My app is Digital Recipe Sidekick. www.digitalrecipesidekick.com It's
free.

Here's a quick description:
The DRS is a practical kitchen gadget that helps you collect and
follow recipes. It has a cookbook that you can edit directly and
easily expand. It also has an interactive recipe reader, which you
control with voice commands so that you can remain focused on cooking
and don’t have to awkwardly stop to look at a recipe.

I developed it because there are many cooking apps in the world, but
none are really useful. My complains about the other cooking app are:
Who wants to meticulously track the inventory of your pantry? or why
be limited to a hand full of recipes someone picked out? or do I
really want my nice expensive G-phone to get all sticky as I try to
scroll while cooking some cookies? My app attempts to solve all these
problems by being voice controlled and editable.

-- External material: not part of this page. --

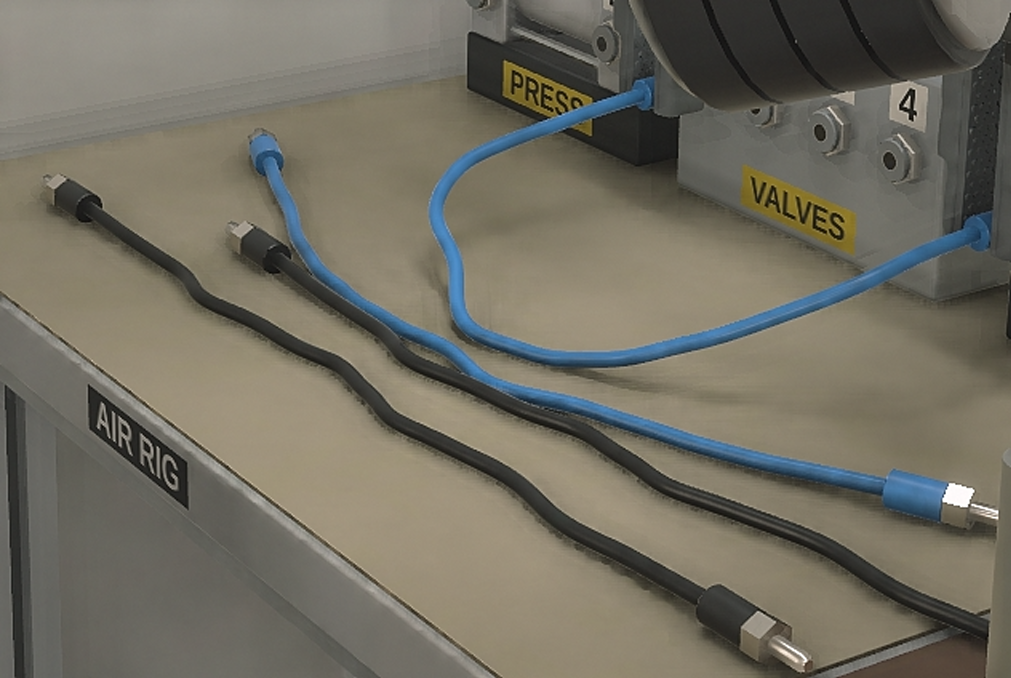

As for App development. My experience can be summed up as: Overjoyed
when Google made something incredibly easy, and frustrated at all the
many Android APIs and methods I had to learn.
 For example, Preferences: really easy, Starting the Speech
Recognition: easy, Deploying/debugging/emulating: easy and quite
helpful, properties and raw files: easy, Setting up a database: easy,
using clipboard: easy, activities and intents, no issues really
 Hard: Making the UI look the way I want: For example, if you have one
button that has "fill_parent" and a second button that is in the same
layout, but has the "min_width" field set, how come the Android UI
never shows the second button. There were many, many instances, where
I had to do trial and error to get the UI to look good. Oh and there
is XML vs Code configuration where you can't do the all the operations
in code that you can in xml.
 Making the Speech work well: Google let me down, you really can't
control the speech Recognition very well.
 Database: No support for Object to Relational Mapping, so I had to
code all that myself, which was painful.

ADC experience: great! They gave me plenty of time. I had time to test
but only on my phone. It greatly altered my development cycle though.
Normally, I would have released early and then gotten feedback, but
instead since I was developing for the challenge, I had to hold back
my work for months and just imagine what the users will say. I'm
curious to see how my app will be liked by users, so far only a
handful have seen it.

I look forward to seeing and testing everyone else's apps. I'm excited
to see all the games and augmented reality stuff everyone is doing.

Cheers

Greg

On Sep 2, 9:54 am, Rud <rudmerr...@gmail.com> wrote:
> Simon,
>
> No, I agree with you about the calm. My game is into ADC2 and I'll see
> what happens with it. I do look forward to hearing people's reactions
> and what they find. I will put it on the market Real Soon Now. I'm a
> pro-developer having started in 1968 but since I am retired there is
> not a lot of pressure behind this effort. I was able to have fun doing
> the work. If more comes then so be it.
>
> Rud
>
> On Sep 2, 5:26 am, longhairedsi <longhaire...@googlemail.com> wrote:
>
>
>
> > Hi,
>
> > I think i may be alone in this.... but I like the fact that I can't
> > make any more changes to the app now it's submitted. I can move on and
> > view any mods as the next version of my app which the maket users can
> > appreciate.
>
> > MicroJam will apear on the market sometime soon.